Eating to lose weight
This chapter is about the most talked about topic in nutrition — how to eat to lose weight. The goal isn’t to give you all the possible information out there about the nutrition in weight loss, but rather the overview of the most important principles. It is as important to avoid common pitfalls of weight loss as it is to eat so the weight loss is as effective as possible. So let’s go over the principles one at a time.
Principle one: when burnt calories exceed eaten calories, weight drops. It is a common sense principle, but it often gets impossibly messed up in the yellow media and weight-loss business. Weight loss is based on a physical law of energy, and no miracle diet or pill can ever change that. Whatever diet, medication, or supplementation one is on, weight only starts to fall when eaten calories are less than used up calories. Of course, there are two sides of this formula: the burned calories and consumed calories sides. Both can be altered, and metabolically, it is always better to raise the burnt calories instead of dropping the eaten calories too low. Keep listening to find out why.

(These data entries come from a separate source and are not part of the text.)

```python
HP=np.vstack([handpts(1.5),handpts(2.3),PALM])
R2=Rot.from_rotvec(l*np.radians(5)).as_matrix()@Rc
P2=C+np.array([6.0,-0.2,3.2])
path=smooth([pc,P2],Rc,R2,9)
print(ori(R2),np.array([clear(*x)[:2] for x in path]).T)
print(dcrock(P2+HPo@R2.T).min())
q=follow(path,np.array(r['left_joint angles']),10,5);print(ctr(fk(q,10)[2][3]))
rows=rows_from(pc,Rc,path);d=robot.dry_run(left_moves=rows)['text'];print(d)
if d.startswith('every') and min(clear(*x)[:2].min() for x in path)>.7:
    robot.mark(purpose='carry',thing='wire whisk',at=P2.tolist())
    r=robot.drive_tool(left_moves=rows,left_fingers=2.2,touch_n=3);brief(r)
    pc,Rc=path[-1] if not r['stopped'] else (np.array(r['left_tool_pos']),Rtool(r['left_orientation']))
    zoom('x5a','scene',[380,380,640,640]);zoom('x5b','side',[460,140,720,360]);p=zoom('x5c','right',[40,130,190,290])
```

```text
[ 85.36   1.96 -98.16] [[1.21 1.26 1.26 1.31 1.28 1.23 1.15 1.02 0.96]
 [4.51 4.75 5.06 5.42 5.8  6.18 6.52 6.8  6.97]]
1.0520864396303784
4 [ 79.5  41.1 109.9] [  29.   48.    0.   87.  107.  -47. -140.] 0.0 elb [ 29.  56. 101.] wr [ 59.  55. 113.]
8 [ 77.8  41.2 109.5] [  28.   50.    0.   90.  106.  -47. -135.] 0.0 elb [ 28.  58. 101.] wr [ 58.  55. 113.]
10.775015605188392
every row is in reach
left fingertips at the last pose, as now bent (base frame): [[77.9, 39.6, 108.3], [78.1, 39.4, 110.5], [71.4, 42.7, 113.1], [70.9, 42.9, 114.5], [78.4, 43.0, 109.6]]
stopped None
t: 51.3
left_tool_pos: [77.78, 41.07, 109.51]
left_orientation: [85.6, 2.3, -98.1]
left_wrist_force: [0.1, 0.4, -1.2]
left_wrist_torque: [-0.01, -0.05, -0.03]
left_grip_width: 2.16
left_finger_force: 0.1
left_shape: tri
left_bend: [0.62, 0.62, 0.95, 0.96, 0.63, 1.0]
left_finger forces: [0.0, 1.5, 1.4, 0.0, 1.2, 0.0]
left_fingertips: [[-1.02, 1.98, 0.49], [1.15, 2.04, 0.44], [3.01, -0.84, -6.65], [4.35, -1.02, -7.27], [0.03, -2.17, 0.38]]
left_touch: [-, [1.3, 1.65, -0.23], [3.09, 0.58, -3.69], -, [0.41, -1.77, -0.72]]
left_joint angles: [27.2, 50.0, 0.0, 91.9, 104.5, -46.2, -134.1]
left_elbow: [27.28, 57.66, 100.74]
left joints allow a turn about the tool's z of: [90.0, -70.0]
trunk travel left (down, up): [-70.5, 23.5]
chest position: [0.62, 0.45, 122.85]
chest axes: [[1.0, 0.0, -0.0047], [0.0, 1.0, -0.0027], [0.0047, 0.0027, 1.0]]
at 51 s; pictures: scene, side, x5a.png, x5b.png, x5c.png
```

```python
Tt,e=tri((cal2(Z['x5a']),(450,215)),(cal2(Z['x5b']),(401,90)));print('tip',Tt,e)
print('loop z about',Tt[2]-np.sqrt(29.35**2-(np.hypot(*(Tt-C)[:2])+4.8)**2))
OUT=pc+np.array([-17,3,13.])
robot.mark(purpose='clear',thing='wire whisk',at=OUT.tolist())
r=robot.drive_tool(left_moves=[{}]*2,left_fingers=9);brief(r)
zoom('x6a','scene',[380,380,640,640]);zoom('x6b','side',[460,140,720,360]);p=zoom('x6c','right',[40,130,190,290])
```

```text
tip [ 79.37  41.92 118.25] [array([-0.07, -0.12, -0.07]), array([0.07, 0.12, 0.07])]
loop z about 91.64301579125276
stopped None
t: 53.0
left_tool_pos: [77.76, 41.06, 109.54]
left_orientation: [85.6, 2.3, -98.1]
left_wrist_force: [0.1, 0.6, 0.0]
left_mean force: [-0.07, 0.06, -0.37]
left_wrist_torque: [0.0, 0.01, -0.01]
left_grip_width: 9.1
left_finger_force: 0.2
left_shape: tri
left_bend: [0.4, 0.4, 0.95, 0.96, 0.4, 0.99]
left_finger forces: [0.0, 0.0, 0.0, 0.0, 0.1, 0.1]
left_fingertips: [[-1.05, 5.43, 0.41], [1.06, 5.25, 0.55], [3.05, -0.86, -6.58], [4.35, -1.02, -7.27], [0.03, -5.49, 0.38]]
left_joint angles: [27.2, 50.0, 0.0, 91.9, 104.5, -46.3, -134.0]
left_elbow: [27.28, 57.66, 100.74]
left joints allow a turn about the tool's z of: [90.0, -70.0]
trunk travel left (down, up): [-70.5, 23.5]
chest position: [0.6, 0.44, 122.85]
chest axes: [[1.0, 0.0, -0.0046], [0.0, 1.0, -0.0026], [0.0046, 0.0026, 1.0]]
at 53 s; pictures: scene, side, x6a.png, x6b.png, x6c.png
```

Principle two: our body prioritizes survival over weight loss — it adapts to lowered calories in food by slowing the metabolism. It’s called metabolic adaptation and it is extremely common in the midst of dieters, especially yo-yo dieters. Let’s say Roger wants to lose two pounds per week, and he calculates that he should eat about 3500 kcal less every week than his burnt calories, or 500 kcal a day. His weight-loss project starts out fine and Roger loses two pounds per week, but do you think Roger will vanish from existence if he continues this same diet? Of course not — our bodies switch into survival mode quite fast. That’s why all weight-loss projects usually have a fast initial weight loss phase, followed by slower weight loss plateau, and too often, new rise in weight. Our bodies use the process called metabolic adaptation — it slows down all non-essential processes to preserve energy. But metabolic adaptation isn’t unavoidable. Of course, some slowing of metabolism is normal when weight drops, but not considerable.
How do you eat to avoid metabolic adaptation?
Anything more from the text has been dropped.